Una vez más, frente a él se encontraban dos hombres excelentes: un dueño de empresa con cara de chico apuesto y rico, y un hombre cuidadoso y atento. ¿Cómo podían estos dos hombres tan maravillosos luchar por una mujer como Xia An? ¿Qué buena acción había realizado en sus vidas anteriores para merecer esto?
Wang Shu observaba a los dos hombres que se pegaban, finalmente decidió intervenir. Sabía que su fuerza era insignificante, pero no podía permitir que se dieran puñetazos frente al tráfico de gente. Si llamaban a la seguridad, no les quedaría buena cara a nadie.
"¡Basta!" Wang Shu avanzó para intentar separarlos. Observaba a ambos con cejas fruncidas y les dijo: "¡Tú dos, qué vergüenza! Aquí hay tanta gente circulando; ¿acaso teméis que no haya quien se divierta?"
Eran ignorantes ante las consecuencias de pelear. Wang Shu solo atinó a decirles algo desde el costado, pero al ver que no reaccionaban, tomó la decisión de agarrar a Xiao Qi. "¡Tú te estás sangrando, cálmate!"
Xiao Qi ignoró su consejo y forcejeo con Wang Shu. Con sus tacones altos, gimió cuando cayó al suelo. Luego se cubrió el tobillo lastimado.

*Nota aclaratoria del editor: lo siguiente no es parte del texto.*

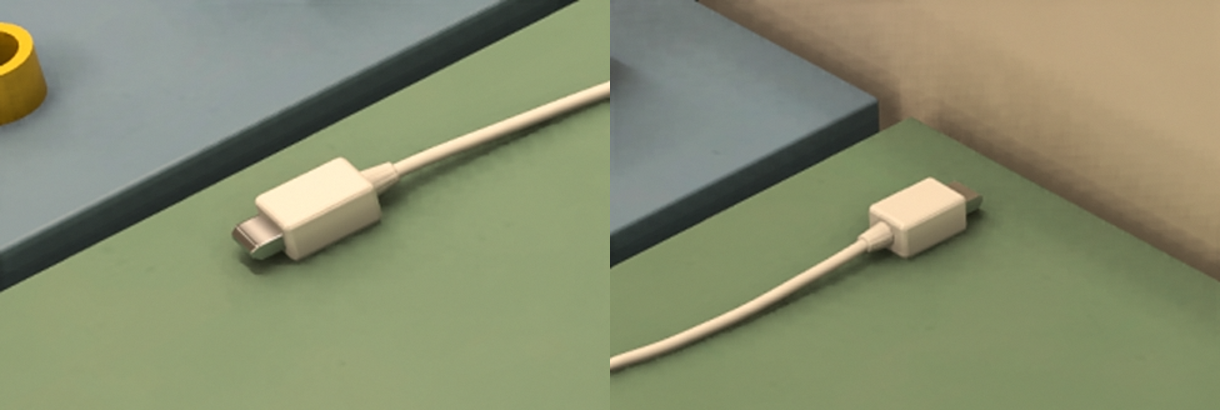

Al escuchar los lamentos de Wang Shu, ambos hombres recuperaron la compostura y se volvieron hacia ella. Ruo Qicheng fue quien ayudó a levantarla, mientras Xiao Qi quedó un paso atrás.
"¿Estás bien?" Ruo Qicheng llevó a Wang Shu al borde del parterre. Le preguntó: "¡Tú y yo nos peleamos y tú te metes en esto! ¿Para qué?"

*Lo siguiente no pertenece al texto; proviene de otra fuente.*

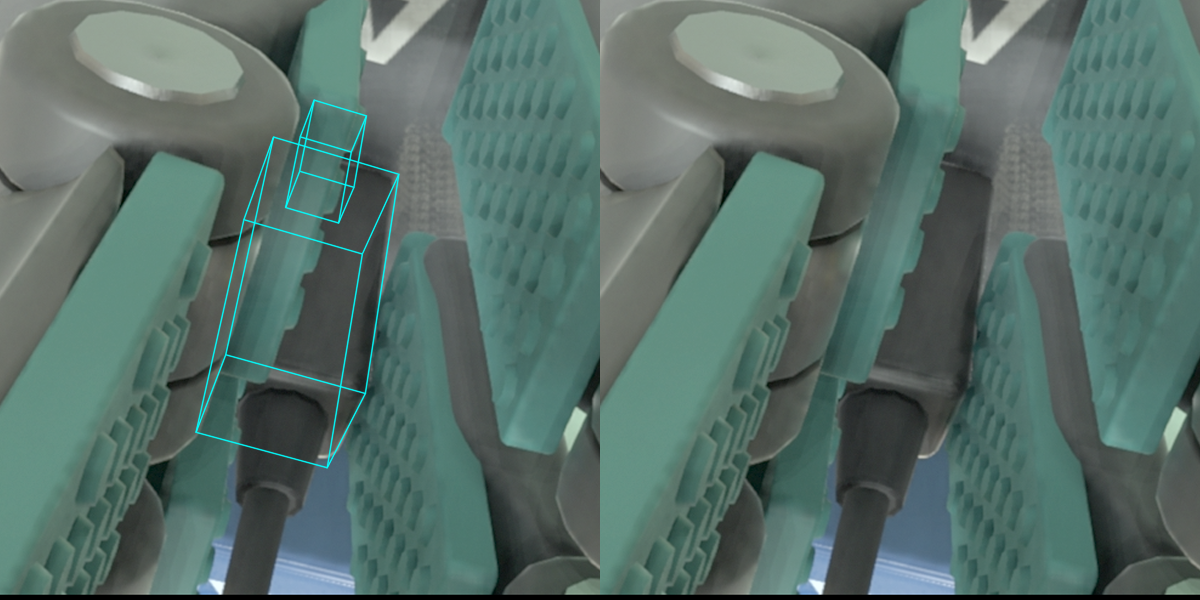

"Pelear..." Wang Shu miró a Ruo Qicheng, luego a Xiao Qi. De hecho, quien había llegado para ayudarla no era Xiao Qi sino Ruo Qicheng, lo que la hizo sentir un poco incómoda.
Suspiró y dijo: "¿Tú dos sois niños de tres años? ¿Por qué tenéis que pelear cuando podríais hablarlo?"
Ruo Qicheng sonrió y le dijo a Wang Shu: "Hay cosas que no se pueden resolver con palabras."
"No lo entiendo," Wang Shu miró a Ruo Qicheng, "¿no es por Xia An? ¿Qué importancia tiene pelear hasta la muerte si ella está aquí?"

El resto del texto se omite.